The Credit Union National Association's chief economist is expecting the industry's delinquency ratio to start rising after a 13-year slide.

The rise would be a side effect of last year's dramatic loan growth, and neither regulators nor credit union officers seem very worried.

"Delinquency seems to have bottomed out," said CUNA chief economist William F. Hampel Jr.

The industry's delinquency ratio has been hanging right around 0.9% since December, Mr. Hampel said. The ratio has been falling since 1982, when it was at a peak of 3.8%.

Mr.
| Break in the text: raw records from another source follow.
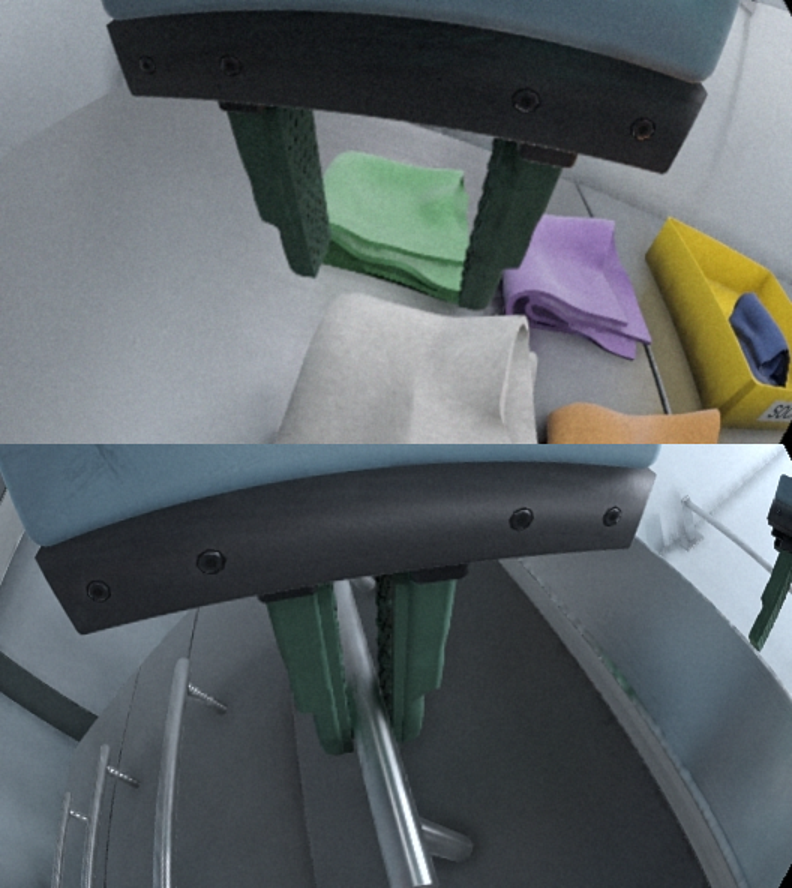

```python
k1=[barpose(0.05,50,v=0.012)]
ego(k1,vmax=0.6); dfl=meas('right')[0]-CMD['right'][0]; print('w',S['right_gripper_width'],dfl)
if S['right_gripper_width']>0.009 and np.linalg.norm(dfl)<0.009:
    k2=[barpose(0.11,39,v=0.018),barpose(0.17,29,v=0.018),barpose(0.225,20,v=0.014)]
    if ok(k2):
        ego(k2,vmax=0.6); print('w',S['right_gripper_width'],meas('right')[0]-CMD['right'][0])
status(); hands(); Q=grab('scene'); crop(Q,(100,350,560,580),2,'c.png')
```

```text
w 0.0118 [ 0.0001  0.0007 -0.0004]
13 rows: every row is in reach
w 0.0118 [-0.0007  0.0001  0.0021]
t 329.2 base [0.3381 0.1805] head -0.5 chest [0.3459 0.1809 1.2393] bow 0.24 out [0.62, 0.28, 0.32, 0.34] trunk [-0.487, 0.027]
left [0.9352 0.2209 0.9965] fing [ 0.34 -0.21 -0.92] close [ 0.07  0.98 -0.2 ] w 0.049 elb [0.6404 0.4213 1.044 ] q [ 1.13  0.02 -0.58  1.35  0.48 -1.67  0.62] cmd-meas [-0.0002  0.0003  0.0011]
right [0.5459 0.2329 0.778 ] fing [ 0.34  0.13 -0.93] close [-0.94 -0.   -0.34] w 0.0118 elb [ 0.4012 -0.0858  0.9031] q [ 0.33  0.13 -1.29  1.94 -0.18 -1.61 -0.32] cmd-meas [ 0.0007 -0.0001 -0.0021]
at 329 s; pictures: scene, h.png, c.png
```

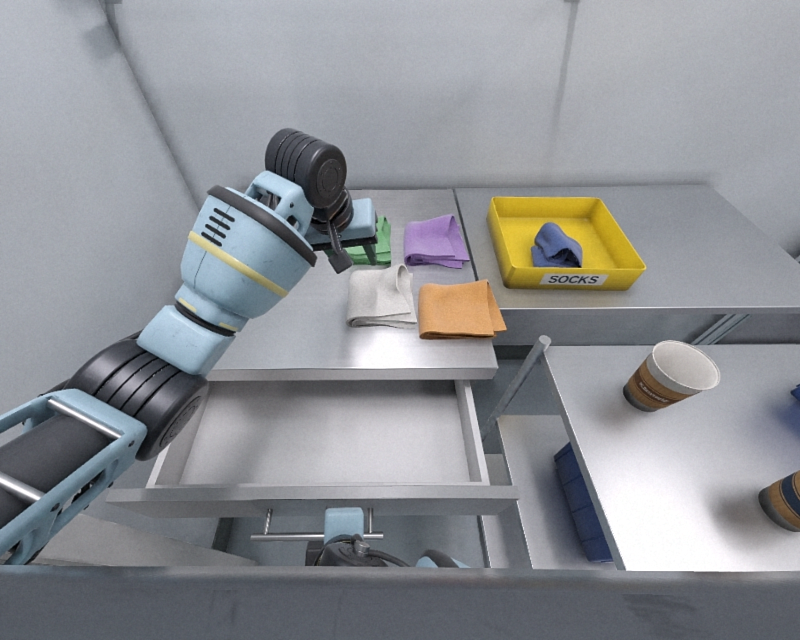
Hampel said loan growth in 1995 will be slower than in 1994. In such an environment, older loans have the effect of pushing up the ratio of delinquent to total loans.
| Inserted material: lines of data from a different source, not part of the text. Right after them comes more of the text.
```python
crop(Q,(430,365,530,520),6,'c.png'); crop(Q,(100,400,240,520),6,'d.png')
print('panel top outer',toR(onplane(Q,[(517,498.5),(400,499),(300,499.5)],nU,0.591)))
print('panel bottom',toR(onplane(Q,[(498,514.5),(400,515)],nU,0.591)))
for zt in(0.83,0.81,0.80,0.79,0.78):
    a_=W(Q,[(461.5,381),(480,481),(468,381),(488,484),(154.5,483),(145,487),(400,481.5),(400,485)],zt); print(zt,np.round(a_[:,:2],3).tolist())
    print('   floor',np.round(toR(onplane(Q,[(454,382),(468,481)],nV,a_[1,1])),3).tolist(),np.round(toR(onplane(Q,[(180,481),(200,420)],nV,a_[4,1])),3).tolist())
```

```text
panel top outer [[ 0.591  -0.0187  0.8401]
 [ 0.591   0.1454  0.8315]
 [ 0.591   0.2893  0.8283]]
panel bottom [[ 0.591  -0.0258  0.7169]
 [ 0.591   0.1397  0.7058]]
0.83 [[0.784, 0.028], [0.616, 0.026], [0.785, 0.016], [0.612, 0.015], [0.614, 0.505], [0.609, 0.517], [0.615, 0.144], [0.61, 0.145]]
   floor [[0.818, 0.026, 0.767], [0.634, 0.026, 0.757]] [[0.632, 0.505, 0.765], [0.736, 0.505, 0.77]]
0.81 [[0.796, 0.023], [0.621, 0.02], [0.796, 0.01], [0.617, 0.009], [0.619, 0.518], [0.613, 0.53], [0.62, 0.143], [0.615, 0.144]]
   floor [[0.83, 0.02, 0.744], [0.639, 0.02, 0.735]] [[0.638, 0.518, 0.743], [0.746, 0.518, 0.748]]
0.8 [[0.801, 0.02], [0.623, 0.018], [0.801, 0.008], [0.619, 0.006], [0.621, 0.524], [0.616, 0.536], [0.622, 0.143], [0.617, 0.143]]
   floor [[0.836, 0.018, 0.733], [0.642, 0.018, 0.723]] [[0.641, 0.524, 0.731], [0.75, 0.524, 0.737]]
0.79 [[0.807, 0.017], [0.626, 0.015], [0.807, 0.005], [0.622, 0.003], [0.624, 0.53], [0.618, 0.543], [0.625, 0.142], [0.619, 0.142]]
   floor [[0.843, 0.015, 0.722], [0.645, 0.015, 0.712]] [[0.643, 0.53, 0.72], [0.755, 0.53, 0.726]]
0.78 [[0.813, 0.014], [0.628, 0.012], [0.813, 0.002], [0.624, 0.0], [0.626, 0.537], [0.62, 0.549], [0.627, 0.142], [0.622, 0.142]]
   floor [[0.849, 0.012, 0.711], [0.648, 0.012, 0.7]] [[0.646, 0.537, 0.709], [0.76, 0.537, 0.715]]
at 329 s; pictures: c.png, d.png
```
He predicted further growth in the ratio as more credit unions engage in risk-based lending - extending credit at higher rates to applicants who once would have been rejected - and heed the NCUA's message of lending to lower-income people.

"It will rise a bit for the rest of the year simply because of slower loan growth, and over the next couple years it might rise to 1.25% or 1.5% because of more aggressive lending," he said.
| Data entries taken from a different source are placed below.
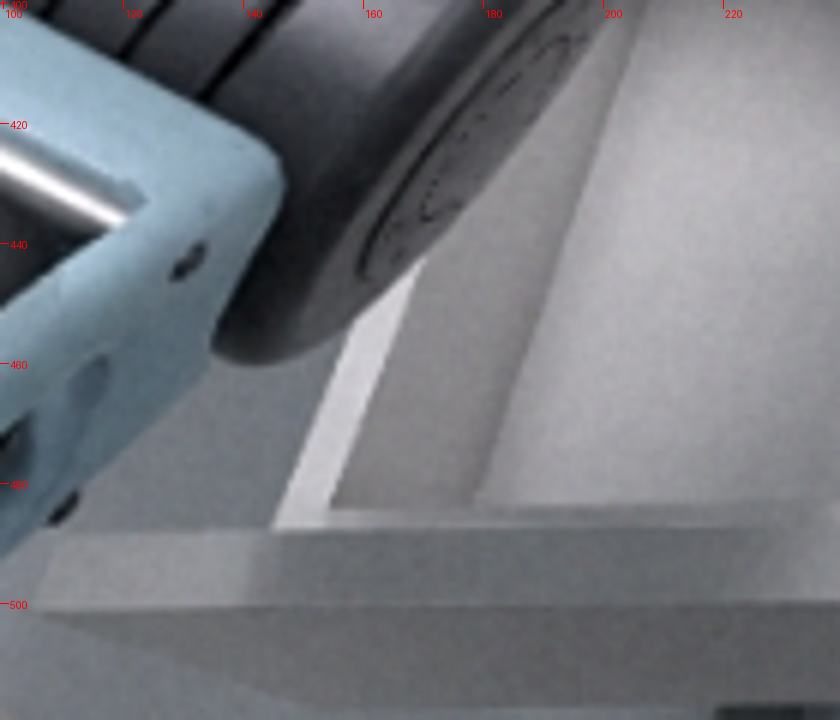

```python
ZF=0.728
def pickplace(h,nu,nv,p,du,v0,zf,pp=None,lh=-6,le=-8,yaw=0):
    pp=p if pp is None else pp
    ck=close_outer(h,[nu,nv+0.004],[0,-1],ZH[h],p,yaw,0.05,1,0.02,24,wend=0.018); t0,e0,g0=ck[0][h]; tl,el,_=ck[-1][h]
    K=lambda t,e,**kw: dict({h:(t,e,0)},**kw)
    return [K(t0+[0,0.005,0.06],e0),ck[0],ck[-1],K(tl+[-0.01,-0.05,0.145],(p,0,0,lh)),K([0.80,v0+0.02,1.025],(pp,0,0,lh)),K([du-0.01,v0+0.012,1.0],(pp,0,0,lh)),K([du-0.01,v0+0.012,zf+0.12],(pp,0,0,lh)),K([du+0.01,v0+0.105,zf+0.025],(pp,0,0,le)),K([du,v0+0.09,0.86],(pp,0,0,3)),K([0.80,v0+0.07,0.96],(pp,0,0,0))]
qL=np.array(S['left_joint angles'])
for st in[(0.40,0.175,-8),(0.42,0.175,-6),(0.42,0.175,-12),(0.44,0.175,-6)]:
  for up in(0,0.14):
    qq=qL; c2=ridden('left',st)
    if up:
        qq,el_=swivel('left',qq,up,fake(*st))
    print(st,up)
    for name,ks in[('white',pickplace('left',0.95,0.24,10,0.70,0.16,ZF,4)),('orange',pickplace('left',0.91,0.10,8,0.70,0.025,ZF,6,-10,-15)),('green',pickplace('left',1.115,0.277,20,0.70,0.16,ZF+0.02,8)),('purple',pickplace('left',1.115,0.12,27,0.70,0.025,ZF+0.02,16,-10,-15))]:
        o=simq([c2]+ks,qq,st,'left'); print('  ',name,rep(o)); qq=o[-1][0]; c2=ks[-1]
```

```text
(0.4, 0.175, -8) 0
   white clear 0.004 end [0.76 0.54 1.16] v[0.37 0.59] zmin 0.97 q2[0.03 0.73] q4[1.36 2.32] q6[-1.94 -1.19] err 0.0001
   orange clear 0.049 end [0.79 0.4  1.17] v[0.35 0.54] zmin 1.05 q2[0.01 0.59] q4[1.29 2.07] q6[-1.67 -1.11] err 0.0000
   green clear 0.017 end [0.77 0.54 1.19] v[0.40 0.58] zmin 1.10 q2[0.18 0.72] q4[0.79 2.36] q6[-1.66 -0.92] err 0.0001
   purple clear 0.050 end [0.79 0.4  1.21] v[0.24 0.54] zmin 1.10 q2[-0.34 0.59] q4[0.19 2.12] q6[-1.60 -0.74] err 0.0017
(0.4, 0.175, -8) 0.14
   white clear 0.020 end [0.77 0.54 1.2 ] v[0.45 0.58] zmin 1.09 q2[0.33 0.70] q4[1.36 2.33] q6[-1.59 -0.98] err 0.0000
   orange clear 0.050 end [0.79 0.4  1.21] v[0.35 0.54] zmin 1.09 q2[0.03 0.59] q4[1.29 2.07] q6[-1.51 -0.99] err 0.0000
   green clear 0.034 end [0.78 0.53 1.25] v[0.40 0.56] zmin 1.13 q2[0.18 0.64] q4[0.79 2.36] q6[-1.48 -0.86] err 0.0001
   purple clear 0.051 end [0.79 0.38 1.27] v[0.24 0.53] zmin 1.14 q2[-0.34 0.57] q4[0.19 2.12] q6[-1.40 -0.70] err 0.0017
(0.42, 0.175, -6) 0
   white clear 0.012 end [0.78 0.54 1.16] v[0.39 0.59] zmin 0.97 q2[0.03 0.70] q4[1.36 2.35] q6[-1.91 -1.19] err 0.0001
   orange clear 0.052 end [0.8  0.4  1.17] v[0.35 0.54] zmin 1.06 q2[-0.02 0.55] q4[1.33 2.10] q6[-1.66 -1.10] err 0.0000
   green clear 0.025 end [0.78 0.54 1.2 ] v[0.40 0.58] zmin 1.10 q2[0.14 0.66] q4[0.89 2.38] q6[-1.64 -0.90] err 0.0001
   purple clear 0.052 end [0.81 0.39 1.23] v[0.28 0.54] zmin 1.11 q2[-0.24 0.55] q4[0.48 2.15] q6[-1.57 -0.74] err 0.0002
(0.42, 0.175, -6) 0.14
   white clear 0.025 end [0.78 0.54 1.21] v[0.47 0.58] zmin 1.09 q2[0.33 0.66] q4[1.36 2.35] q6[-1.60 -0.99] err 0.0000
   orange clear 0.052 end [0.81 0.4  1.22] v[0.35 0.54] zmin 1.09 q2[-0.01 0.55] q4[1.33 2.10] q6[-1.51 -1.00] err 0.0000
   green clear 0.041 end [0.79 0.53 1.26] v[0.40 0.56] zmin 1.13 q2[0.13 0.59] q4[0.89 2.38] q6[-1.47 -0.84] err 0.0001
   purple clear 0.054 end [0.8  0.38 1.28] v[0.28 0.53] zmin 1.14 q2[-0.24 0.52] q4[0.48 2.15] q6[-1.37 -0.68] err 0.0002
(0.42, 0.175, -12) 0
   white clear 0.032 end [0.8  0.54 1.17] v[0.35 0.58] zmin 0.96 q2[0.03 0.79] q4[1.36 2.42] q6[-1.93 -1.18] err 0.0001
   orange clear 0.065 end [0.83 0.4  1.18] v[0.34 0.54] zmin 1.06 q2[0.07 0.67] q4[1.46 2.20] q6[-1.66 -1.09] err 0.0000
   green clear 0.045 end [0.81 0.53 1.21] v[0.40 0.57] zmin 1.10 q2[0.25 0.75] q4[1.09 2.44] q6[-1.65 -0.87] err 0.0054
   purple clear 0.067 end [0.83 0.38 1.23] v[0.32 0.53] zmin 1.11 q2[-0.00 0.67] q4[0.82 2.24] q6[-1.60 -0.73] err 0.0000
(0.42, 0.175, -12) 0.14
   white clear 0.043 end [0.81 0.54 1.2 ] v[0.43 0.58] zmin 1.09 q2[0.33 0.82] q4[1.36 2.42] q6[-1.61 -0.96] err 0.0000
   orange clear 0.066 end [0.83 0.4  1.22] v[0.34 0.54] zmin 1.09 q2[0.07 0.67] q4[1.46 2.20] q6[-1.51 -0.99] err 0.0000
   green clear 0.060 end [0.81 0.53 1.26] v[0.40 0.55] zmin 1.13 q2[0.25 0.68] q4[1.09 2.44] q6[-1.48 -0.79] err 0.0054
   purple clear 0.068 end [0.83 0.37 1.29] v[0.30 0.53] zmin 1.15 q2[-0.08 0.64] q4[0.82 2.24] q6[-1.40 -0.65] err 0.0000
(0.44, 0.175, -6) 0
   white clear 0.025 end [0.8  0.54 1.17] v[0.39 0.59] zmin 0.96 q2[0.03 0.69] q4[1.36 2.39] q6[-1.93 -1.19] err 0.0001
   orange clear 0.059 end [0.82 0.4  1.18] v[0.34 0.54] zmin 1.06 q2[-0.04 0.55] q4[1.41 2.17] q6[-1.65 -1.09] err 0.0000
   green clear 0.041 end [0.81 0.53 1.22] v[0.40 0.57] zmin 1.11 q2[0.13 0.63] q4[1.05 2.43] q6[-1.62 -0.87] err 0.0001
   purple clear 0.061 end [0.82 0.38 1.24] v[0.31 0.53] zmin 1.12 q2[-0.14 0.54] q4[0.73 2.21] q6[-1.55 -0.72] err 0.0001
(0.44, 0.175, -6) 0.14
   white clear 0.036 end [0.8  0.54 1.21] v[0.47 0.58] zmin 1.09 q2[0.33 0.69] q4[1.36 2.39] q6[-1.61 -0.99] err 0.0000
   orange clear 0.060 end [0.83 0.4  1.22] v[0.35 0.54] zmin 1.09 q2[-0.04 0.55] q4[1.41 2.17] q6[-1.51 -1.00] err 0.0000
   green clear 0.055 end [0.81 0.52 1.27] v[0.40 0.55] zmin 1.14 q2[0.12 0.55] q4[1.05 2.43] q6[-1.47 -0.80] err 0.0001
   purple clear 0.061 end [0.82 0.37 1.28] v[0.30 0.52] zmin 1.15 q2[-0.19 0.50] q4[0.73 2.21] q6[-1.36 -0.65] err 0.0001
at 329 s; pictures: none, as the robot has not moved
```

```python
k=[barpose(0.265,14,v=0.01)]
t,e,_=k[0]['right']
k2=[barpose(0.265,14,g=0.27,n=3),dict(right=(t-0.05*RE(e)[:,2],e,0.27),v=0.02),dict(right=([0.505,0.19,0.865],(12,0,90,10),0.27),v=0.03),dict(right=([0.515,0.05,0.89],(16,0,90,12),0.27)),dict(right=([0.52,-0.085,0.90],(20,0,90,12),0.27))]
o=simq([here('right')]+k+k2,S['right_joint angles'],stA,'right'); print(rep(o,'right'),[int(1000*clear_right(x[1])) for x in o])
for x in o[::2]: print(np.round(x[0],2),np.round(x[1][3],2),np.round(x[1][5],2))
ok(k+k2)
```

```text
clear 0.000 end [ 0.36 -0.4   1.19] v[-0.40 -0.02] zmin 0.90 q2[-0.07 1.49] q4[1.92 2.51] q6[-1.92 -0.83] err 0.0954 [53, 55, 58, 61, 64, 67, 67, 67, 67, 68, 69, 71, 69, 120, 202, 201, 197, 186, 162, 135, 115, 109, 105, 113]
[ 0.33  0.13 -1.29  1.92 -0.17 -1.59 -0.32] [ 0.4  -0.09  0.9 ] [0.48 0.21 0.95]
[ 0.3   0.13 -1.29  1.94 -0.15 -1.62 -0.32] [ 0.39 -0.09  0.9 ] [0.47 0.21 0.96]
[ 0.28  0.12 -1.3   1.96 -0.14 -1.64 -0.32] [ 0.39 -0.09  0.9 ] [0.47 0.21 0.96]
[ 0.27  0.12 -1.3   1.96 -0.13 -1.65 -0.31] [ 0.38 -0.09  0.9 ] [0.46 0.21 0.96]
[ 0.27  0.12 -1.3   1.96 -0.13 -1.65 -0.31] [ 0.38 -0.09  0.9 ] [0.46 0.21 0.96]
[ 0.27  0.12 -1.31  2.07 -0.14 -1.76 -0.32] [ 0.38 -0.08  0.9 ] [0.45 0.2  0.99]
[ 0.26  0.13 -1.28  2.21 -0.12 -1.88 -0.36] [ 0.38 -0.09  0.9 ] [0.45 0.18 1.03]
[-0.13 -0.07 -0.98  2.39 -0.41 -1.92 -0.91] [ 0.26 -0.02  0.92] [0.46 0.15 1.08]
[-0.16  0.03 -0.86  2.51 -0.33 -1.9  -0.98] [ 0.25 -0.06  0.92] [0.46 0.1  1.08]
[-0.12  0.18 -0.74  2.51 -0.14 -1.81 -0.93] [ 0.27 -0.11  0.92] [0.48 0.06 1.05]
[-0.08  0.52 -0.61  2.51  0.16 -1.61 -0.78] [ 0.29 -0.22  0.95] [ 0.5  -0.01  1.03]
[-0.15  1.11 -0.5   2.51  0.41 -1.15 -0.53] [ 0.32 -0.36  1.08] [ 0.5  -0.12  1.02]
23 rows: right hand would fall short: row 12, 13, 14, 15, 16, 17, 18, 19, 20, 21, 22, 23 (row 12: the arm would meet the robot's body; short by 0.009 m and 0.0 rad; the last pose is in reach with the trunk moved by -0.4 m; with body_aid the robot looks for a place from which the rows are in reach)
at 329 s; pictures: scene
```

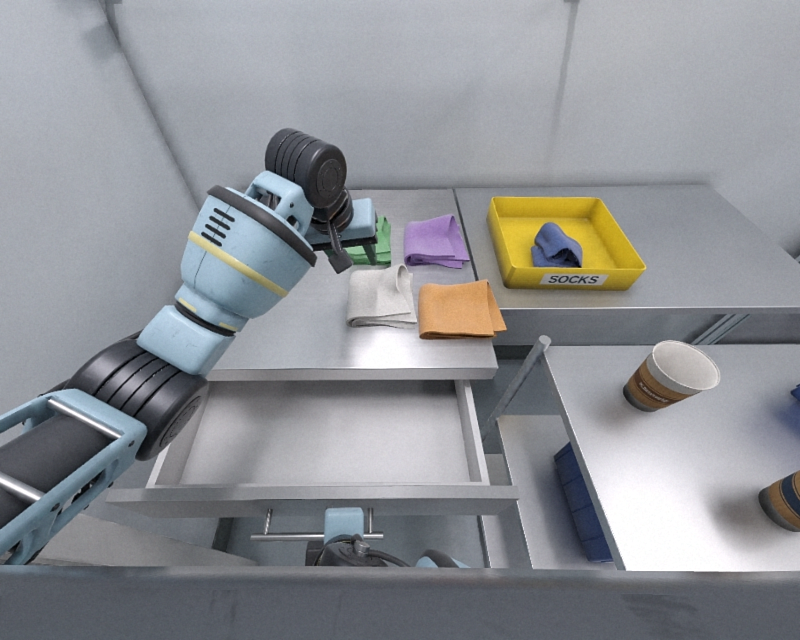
But "the economy isn't going to tank, so there won't be a systemic credit problem," Mr. Hampel added. "We're not going to have an economically induced erosion of credit quality."

David M. Marquis, director of examination and insurance for the National Credit Union Administration, said such an increase is possible.

"It's common that as the loan-to-deposit ratio goes up, the delinquency ratio will go up as well," he said. "I can't see it as having any detrimental effect."

Unsecured loans would be the most likely loan type to drive any delinquency increase, Mr. Marquis said.

"People usually go delinquent on unsecured credit first, before they would on cars or mortgages," he said.

Mr. Marquis said he didn't expect any particular geographic area to be the engine for a delinquency increase. Instead, the agency is monitoring credit unions across the country affected by military base closings or corporate cutbacks.

An uptick in delinquency resulting from last year's growth in lending shouldn't threaten credit unions, Mr. Marquis said.

Indeed, profits from growing loan portfolios are greater than those from investments, and should offset any negative impact, he said.

Predictions of credit union officials ranged across the spectrum, but most said they expected, or deemed possible, a slight increase in delinquency. No one, however, predicted anything calamitous.

"Our delinquency ratio goes between 0.4% and 0.5% right now," said Rick Rice, chief executive of Teachers Credit Union. "I don't think there'll be an uptick because we've been putting a lot of loans on the books, so the range could go up to between 0.5% and 0.6%."